With BIP-119, I've worked diligently to look at a wide variety of use cases and patterns to make sure that CHECKTEMPLATEVERIFY is compatible, even with it's restrictions.
I'm not confident that we'd be able to ever make something much more flexible than CHECKTEMPLATEVERIFY given the propensity for such transaction introspection to trigger superlinear hashing issues.
It's also less clear to me that additional flexibility is required for CheckTemplateVerify to cover the bases sufficiently. Is there a particular application that you have in mind that you believe CheckTemplateVerify to not work well for? I am happy to look into it and see if there's a similar design that works well under CTV.
From my experience designing around it, CheckTemplateVerify is going to be a useful tool in the belt for payment channels, vaults, payment pools, and much more. For some protocols where CheckTemplateVerify seems insufficient or unwieldy to use, what I've seen is that a small set of new opcodes (such as OP_CAT, OP_MBV, OP_CHECKINPUT) were required for the design in addition to a covenant system, but the designs were ultimately compatible with OP_CTV (without crazy scripts like checksigfromstack covenants).
If you can give a concrete protocol example of where you think OP_CTV falls short I'm happy to walk through how you can build something sufficient with OP_CTV.
In general, I also think that rather than pursuing a "magic bullet" (which could be some snark verifier opcode, potentially), it's nice to add functionality in compose-able chunks so that the network can benefit from new use cases immediately and we can inform our later engineering efforts from real world use cases.
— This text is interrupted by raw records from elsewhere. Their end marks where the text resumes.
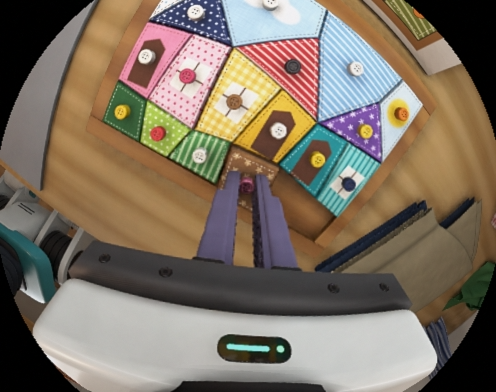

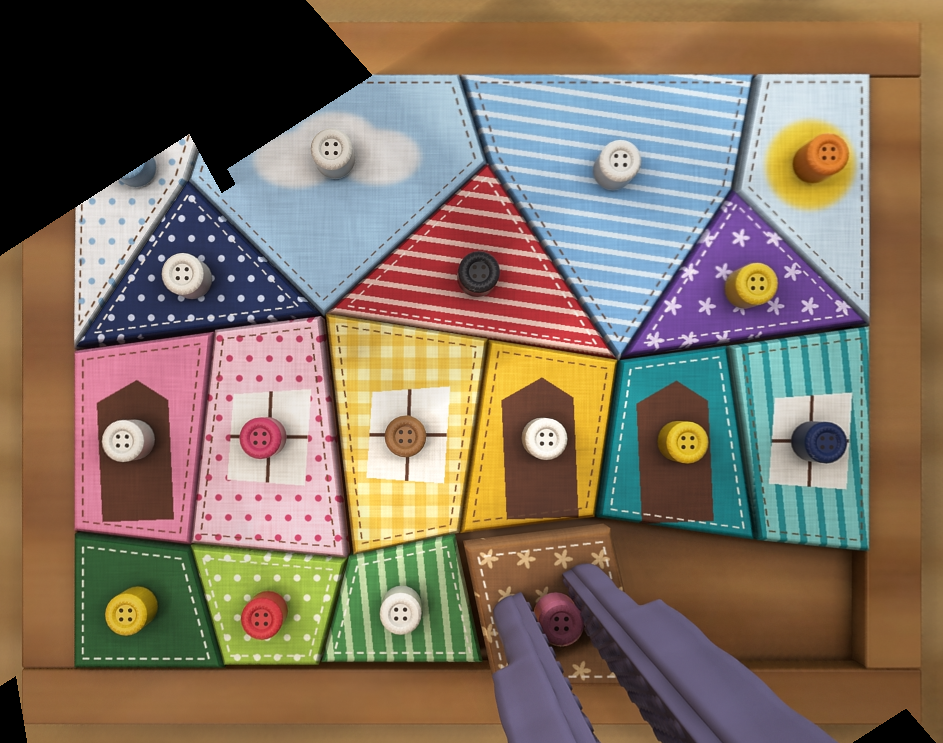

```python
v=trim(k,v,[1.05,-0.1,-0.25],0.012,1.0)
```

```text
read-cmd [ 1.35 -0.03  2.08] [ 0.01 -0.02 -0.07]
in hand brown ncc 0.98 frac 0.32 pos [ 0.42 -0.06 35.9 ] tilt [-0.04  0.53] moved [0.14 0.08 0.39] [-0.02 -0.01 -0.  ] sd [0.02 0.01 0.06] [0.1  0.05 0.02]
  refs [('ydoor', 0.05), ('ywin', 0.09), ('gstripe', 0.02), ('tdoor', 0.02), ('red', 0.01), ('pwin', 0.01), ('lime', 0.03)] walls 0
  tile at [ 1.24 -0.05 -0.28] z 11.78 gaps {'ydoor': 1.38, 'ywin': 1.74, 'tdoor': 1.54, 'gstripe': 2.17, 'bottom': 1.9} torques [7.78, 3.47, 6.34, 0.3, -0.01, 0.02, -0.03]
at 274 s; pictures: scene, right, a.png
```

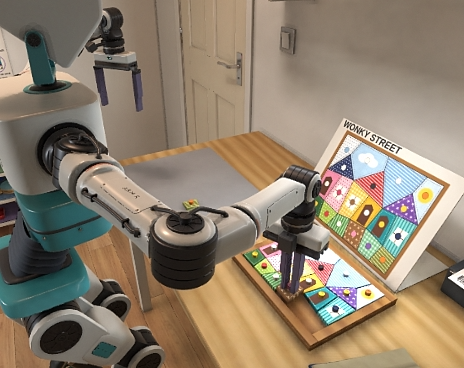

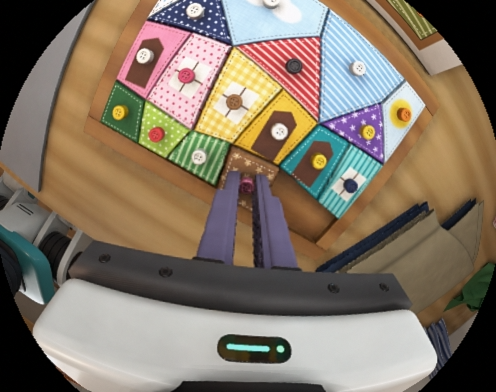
Lastly, I apologize to anyone who feels that I've been trying to ram a change down the network's throat. I've tried to make every effort to form an inclusive review and development process, with numerous presentations, online resources at
https://utxos.org, mailing lists posts, reference implementations, a BIP, one on one meetings with companies, and a workshop that many will attend next weekend (invite still stands Greg!), but I understand that individuals expectations of procedure vary. At the end of the day, everyone wants something different from Bitcoin.
While I don't agree with Greg's characterizations of my work -- neither on a technical level nor on a procedural level -- I trust the Bitcoin network & it's participants carefully weigh changes and improvements and decide what's best.